The final mission of combat diver school included a mock military operation. They had to infiltrate undetected via the water. Then go on land, and take down their instructors with military grade paintball guns, recover a hostage, make it back to the water and boat away. Now, some of the other schools had mock missions simulating real combat. But the combat diver school included a bunch of bad ass veterans, most of whom had already seen real combat as a special force unit. And you could tell. They rocked the final mission! Even though the instructors (posing as bad guys) knew they were coming at some point, these candidates took them apart. They went in, took names, and got out of there.

But back to the reason for this post. Watching these guys find their breaking point and decide what to do next is inspiring. Some give up. Some press on. It makes me ask the question, What's my breaking point? There's a part of me that very much would like to find out. The problem is, it's a rough journey just to get to your breaking point, and then, I can't imagine the mental fortitude it takes to continue at something when your entire body says "no." But that's what I want to find out.

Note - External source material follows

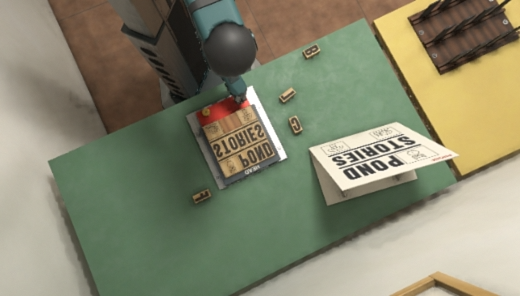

What kind of stuff am I made of? There's a way in which you can't know until you've pushed for something beyond what you thought possible. And that's why it's a fantasy of mine to go to boot camp.
If only the military offered a way for civilians to experience boot camp, I'd be in the first line.

I'm not saying boot camp is as hard as these special military schools. I also don't think it would be easy either. But I'm sure basic boot camp creates plenty of moments that cause soldiers to question who they are. And in a way we don't really know who we are until we're pushed. And that's why I want to go do boot camp. To continue answering this life-long question, Who am I?